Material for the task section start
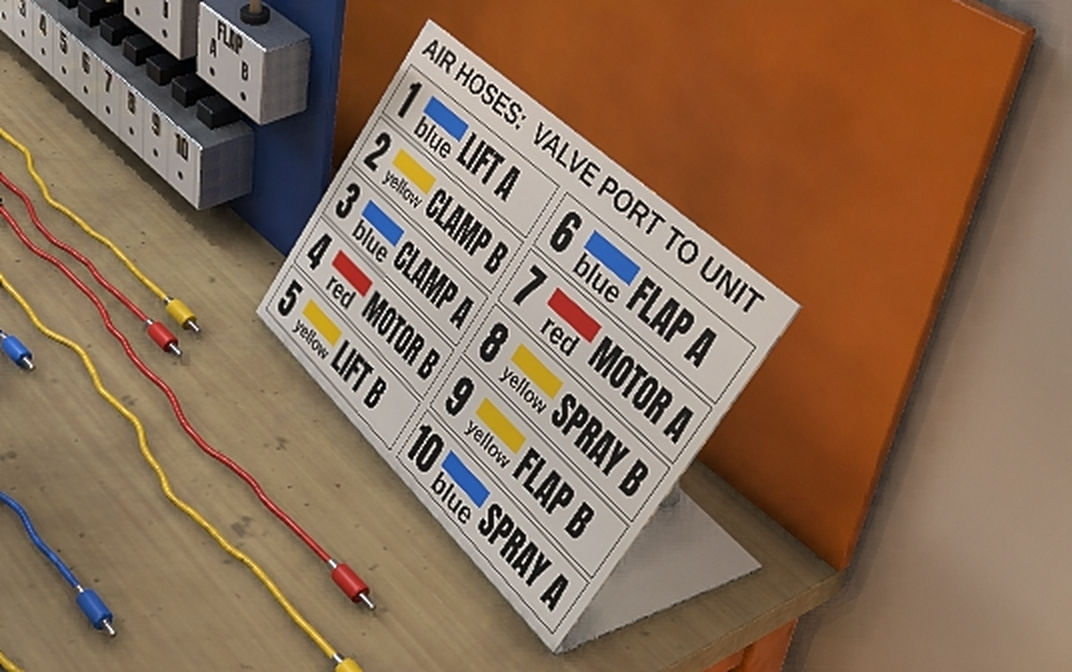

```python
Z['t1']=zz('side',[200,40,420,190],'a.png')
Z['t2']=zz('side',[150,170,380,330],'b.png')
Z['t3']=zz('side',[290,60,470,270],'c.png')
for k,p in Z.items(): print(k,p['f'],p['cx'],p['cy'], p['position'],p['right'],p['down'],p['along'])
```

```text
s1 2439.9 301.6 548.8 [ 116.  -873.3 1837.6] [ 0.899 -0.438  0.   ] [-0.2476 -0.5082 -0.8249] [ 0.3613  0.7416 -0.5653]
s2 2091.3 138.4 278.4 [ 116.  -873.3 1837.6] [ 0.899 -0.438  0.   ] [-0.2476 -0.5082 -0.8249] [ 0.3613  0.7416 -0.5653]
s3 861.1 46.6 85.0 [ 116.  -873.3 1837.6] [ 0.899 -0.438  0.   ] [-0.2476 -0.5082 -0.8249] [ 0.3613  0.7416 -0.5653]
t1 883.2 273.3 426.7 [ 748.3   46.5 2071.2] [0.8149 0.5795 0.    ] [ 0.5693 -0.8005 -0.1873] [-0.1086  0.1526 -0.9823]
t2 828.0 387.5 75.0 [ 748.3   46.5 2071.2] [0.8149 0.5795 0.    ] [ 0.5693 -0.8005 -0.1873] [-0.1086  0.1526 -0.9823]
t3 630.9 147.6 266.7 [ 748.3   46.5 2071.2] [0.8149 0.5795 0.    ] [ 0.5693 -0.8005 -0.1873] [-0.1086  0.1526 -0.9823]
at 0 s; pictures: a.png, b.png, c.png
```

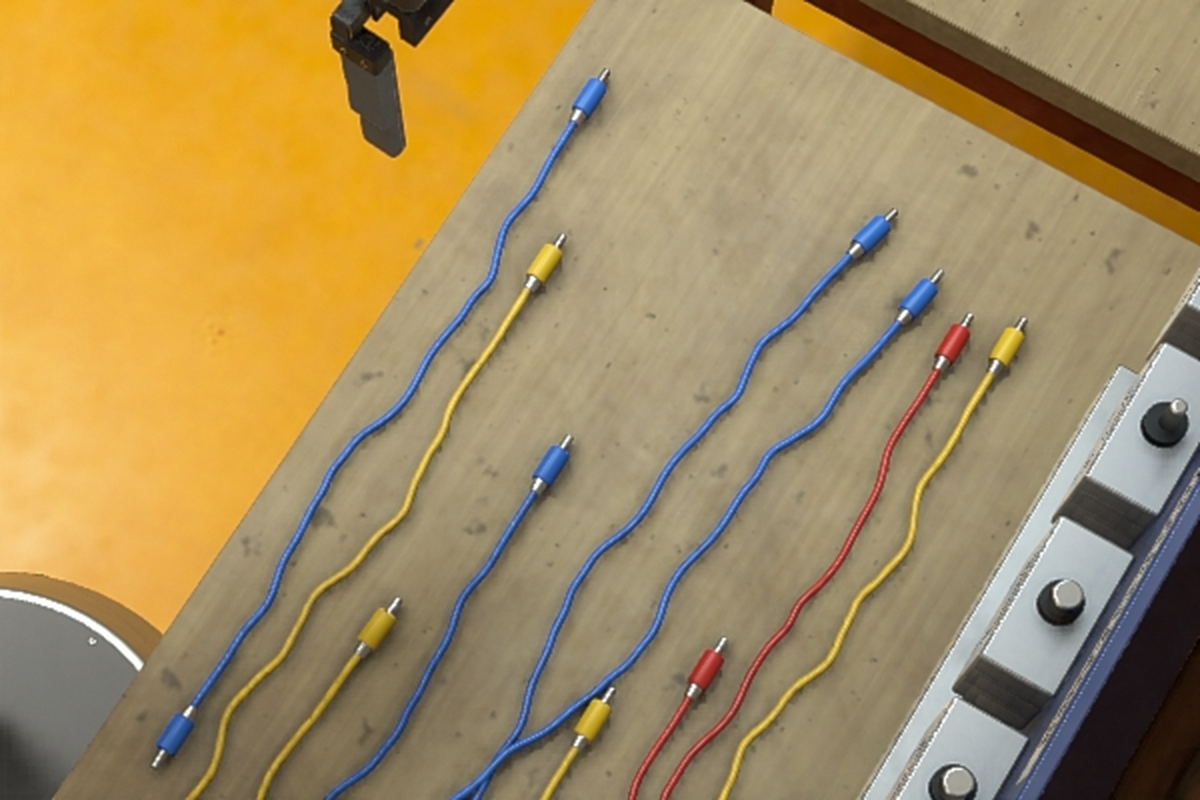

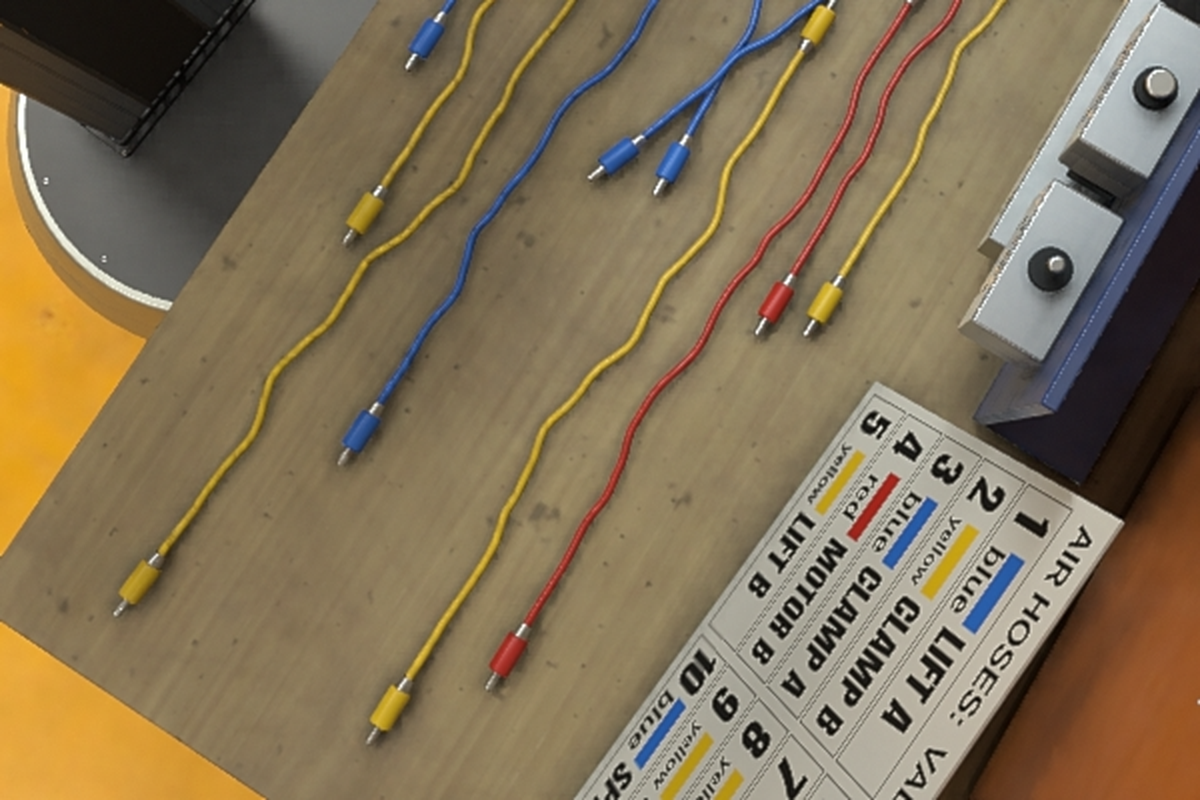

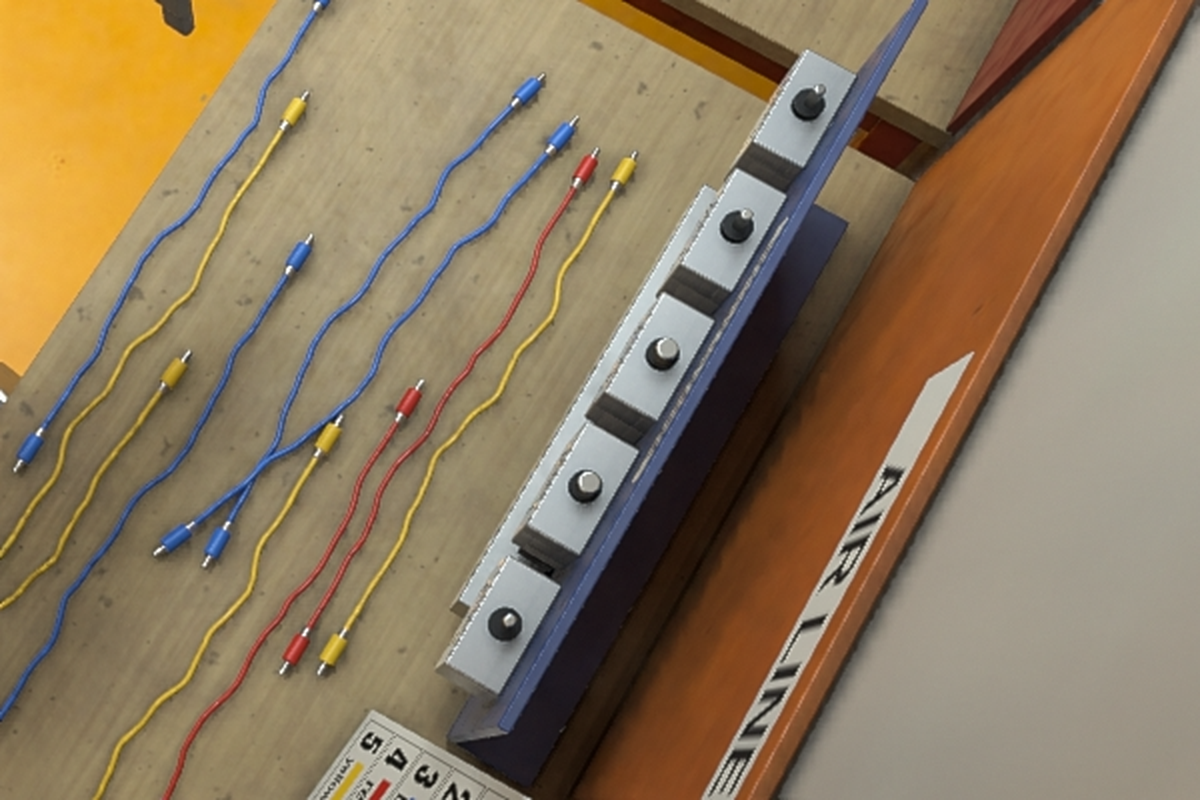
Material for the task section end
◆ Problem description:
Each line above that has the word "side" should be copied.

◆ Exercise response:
Z['t1']=zz('side',[200,40,420,190],'a.png')
Z['t2']=zz('side',[150,170,380,330],'b.png')
Z['t3']=zz('side',[290,60,470,270],'c.png')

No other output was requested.